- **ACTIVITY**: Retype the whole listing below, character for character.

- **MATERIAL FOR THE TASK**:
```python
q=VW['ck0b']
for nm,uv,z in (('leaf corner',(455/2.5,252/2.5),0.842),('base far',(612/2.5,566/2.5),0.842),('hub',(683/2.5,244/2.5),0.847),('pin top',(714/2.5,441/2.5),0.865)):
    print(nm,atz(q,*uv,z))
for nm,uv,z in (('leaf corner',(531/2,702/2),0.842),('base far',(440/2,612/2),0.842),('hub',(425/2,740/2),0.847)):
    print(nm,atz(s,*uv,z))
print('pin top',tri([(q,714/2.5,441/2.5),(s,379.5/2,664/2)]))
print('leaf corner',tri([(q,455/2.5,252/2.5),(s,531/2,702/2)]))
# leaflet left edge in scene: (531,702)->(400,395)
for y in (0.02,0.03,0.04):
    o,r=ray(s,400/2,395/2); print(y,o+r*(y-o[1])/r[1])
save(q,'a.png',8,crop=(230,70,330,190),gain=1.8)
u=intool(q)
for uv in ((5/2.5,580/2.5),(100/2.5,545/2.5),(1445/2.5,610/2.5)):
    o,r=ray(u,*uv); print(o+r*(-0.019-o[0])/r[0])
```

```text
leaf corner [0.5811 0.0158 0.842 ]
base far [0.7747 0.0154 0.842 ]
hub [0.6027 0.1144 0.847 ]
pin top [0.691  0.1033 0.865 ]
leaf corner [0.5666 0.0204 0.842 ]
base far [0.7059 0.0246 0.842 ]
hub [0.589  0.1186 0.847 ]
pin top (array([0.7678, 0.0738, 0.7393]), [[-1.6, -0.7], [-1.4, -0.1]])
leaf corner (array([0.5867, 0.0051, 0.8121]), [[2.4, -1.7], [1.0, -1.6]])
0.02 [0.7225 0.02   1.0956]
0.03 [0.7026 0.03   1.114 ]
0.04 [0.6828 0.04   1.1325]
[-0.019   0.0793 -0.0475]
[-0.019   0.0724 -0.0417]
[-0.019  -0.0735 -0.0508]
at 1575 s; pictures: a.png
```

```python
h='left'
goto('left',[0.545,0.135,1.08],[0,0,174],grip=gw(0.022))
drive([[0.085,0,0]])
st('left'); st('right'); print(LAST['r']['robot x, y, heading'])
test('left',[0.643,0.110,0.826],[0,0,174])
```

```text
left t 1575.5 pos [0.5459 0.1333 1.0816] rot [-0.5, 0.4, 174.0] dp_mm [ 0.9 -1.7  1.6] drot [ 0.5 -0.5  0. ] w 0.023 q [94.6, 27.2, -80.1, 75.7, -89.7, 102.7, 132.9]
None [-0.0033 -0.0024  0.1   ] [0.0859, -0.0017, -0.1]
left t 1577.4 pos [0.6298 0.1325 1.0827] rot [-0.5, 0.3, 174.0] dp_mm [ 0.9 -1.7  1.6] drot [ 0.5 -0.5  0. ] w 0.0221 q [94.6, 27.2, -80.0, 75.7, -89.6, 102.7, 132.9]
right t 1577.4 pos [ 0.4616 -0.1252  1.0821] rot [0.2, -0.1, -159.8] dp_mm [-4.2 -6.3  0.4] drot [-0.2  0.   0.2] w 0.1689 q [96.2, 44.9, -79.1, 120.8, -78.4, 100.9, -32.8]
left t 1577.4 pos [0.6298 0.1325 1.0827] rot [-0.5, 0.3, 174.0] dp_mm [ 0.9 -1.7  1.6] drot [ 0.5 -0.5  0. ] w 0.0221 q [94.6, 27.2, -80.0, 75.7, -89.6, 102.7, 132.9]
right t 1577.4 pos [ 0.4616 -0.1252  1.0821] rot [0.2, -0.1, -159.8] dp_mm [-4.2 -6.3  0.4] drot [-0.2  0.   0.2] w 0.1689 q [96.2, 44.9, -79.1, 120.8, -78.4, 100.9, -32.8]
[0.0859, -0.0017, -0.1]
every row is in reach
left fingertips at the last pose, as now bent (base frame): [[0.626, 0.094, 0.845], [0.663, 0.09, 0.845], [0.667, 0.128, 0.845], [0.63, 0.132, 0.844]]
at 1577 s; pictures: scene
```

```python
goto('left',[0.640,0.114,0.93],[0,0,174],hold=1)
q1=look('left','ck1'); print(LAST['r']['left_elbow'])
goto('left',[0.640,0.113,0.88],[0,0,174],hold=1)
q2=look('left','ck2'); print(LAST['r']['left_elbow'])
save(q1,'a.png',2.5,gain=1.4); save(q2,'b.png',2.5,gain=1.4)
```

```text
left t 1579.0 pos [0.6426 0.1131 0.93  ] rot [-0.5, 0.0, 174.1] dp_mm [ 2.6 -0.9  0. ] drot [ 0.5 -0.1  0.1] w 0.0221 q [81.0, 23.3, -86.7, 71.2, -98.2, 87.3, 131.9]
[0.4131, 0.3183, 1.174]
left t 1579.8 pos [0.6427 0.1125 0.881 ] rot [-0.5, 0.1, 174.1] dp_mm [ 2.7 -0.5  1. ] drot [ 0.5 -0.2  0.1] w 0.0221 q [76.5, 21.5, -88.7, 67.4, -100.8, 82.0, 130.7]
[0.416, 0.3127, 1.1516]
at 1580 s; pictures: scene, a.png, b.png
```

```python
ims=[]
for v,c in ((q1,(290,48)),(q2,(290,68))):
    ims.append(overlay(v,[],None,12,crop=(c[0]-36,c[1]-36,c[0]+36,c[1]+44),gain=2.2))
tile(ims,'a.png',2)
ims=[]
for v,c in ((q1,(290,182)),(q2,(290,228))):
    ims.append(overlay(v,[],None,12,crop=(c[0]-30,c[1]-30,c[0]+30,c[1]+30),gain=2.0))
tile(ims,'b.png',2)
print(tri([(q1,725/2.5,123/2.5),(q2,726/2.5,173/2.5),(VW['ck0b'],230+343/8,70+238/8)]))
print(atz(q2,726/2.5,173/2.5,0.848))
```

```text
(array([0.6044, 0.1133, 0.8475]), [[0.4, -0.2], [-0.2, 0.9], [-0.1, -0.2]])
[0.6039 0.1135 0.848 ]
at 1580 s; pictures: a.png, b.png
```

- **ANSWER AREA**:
```python
q=VW['ck0b']
for nm,uv,z in (('leaf corner',(455/2.5,252/2.5),0.842),('base far',(612/2.5,566/2.5),0.842),('hub',(683/2.5,244/2.5),0.847),('pin top',(714/2.5,441/2.5),0.865)):
    print(nm,atz(q,*uv,z))
for nm,uv,z in (('leaf corner',(531/2,702/2),0.842),('base far',(440/2,612/2),0.842),('hub',(425/2,740/2),0.847)):
    print(nm,atz(s,*uv,z))
print('pin top',tri([(q,714/2.5,441/2.5),(s,379.5/2,664/2)]))
print('leaf corner',tri([(q,455/2.5,252/2.5),(s,531/2,702/2)]))
# leaflet left edge in scene: (531,702)->(400,395)
for y in (0.02,0.03,0.04):
    o,r=ray(s,400/2,395/2); print(y,o+r*(y-o[1])/r[1])
save(q,'a.png',8,crop=(230,70,330,190),gain=1.8)
u=intool(q)
for uv in ((5/2.5,580/2.5),(100/2.5,545/2.5),(1445/2.5,610/2.5)):
    o,r=ray(u,*uv); print(o+r*(-0.019-o[0])/r[0])
```

```text
leaf corner [0.5811 0.0158 0.842 ]
base far [0.7747 0.0154 0.842 ]
hub [0.6027 0.1144 0.847 ]
pin top [0.691  0.1033 0.865 ]
leaf corner [0.5666 0.0204 0.842 ]
base far [0.7059 0.0246 0.842 ]
hub [0.589  0.1186 0.847 ]
pin top (array([0.7678, 0.0738, 0.7393]), [[-1.6, -0.7], [-1.4, -0.1]])
leaf corner (array([0.5867, 0.0051, 0.8121]), [[2.4, -1.7], [1.0, -1.6]])
0.02 [0.7225 0.02   1.0956]
0.03 [0.7026 0.03   1.114 ]
0.04 [0.6828 0.04   1.1325]
[-0.019   0.0793 -0.0475]
[-0.019   0.0724 -0.0417]
[-0.019  -0.0735 -0.0508]
at 1575 s; pictures: a.png
```

```python
h='left'
goto('left',[0.545,0.135,1.08],[0,0,174],grip=gw(0.022))
drive([[0.085,0,0]])
st('left'); st('right'); print(LAST['r']['robot x, y, heading'])
test('left',[0.643,0.110,0.826],[0,0,174])
```

```text
left t 1575.5 pos [0.5459 0.1333 1.0816] rot [-0.5, 0.4, 174.0] dp_mm [ 0.9 -1.7  1.6] drot [ 0.5 -0.5  0. ] w 0.023 q [94.6, 27.2, -80.1, 75.7, -89.7, 102.7, 132.9]
None [-0.0033 -0.0024  0.1   ] [0.0859, -0.0017, -0.1]
left t 1577.4 pos [0.6298 0.1325 1.0827] rot [-0.5, 0.3, 174.0] dp_mm [ 0.9 -1.7  1.6] drot [ 0.5 -0.5  0. ] w 0.0221 q [94.6, 27.2, -80.0, 75.7, -89.6, 102.7, 132.9]
right t 1577.4 pos [ 0.4616 -0.1252  1.0821] rot [0.2, -0.1, -159.8] dp_mm [-4.2 -6.3  0.4] drot [-0.2  0.   0.2] w 0.1689 q [96.2, 44.9, -79.1, 120.8, -78.4, 100.9, -32.8]
left t 1577.4 pos [0.6298 0.1325 1.0827] rot [-0.5, 0.3, 174.0] dp_mm [ 0.9 -1.7  1.6] drot [ 0.5 -0.5  0. ] w 0.0221 q [94.6, 27.2, -80.0, 75.7, -89.6, 102.7, 132.9]
right t 1577.4 pos [ 0.4616 -0.1252  1.0821] rot [0.2, -0.1, -159.8] dp_mm [-4.2 -6.3  0.4] drot [-0.2  0.   0.2] w 0.1689 q [96.2, 44.9, -79.1, 120.8, -78.4, 100.9, -32.8]
[0.0859, -0.0017, -0.1]
every row is in reach
left fingertips at the last pose, as now bent (base frame): [[0.626, 0.094, 0.845], [0.663, 0.09, 0.845], [0.667, 0.128, 0.845], [0.63, 0.132, 0.844]]
at 1577 s; pictures: scene
```

```python
goto('left',[0.640,0.114,0.93],[0,0,174],hold=1)
q1=look('left','ck1'); print(LAST['r']['left_elbow'])
goto('left',[0.640,0.113,0.88],[0,0,174],hold=1)
q2=look('left','ck2'); print(LAST['r']['left_elbow'])
save(q1,'a.png',2.5,gain=1.4); save(q2,'b.png',2.5,gain=1.4)
```

```text
left t 1579.0 pos [0.6426 0.1131 0.93  ] rot [-0.5, 0.0, 174.1] dp_mm [ 2.6 -0.9  0. ] drot [ 0.5 -0.1  0.1] w 0.0221 q [81.0, 23.3, -86.7, 71.2, -98.2, 87.3, 131.9]
[0.4131, 0.3183, 1.174]
left t 1579.8 pos [0.6427 0.1125 0.881 ] rot [-0.5, 0.1, 174.1] dp_mm [ 2.7 -0.5  1. ] drot [ 0.5 -0.2  0.1] w 0.0221 q [76.5, 21.5, -88.7, 67.4, -100.8, 82.0, 130.7]
[0.416, 0.3127, 1.1516]
at 1580 s; pictures: scene, a.png, b.png
```

```python
ims=[]
for v,c in ((q1,(290,48)),(q2,(290,68))):
    ims.append(overlay(v,[],None,12,crop=(c[0]-36,c[1]-36,c[0]+36,c[1]+44),gain=2.2))
tile(ims,'a.png',2)
ims=[]
for v,c in ((q1,(290,182)),(q2,(290,228))):
    ims.append(overlay(v,[],None,12,crop=(c[0]-30,c[1]-30,c[0]+30,c[1]+30),gain=2.0))
tile(ims,'b.png',2)
print(tri([(q1,725/2.5,123/2.5),(q2,726/2.5,173/2.5),(VW['ck0b'],230+343/8,70+238/8)]))
print(atz(q2,726/2.5,173/2.5,0.848))
```

```text
(array([0.6044, 0.1133, 0.8475]), [[0.4, -0.2], [-0.2, 0.9], [-0.1, -0.2]])
[0.6039 0.1135 0.848 ]
at 1580 s; pictures: a.png, b.png
```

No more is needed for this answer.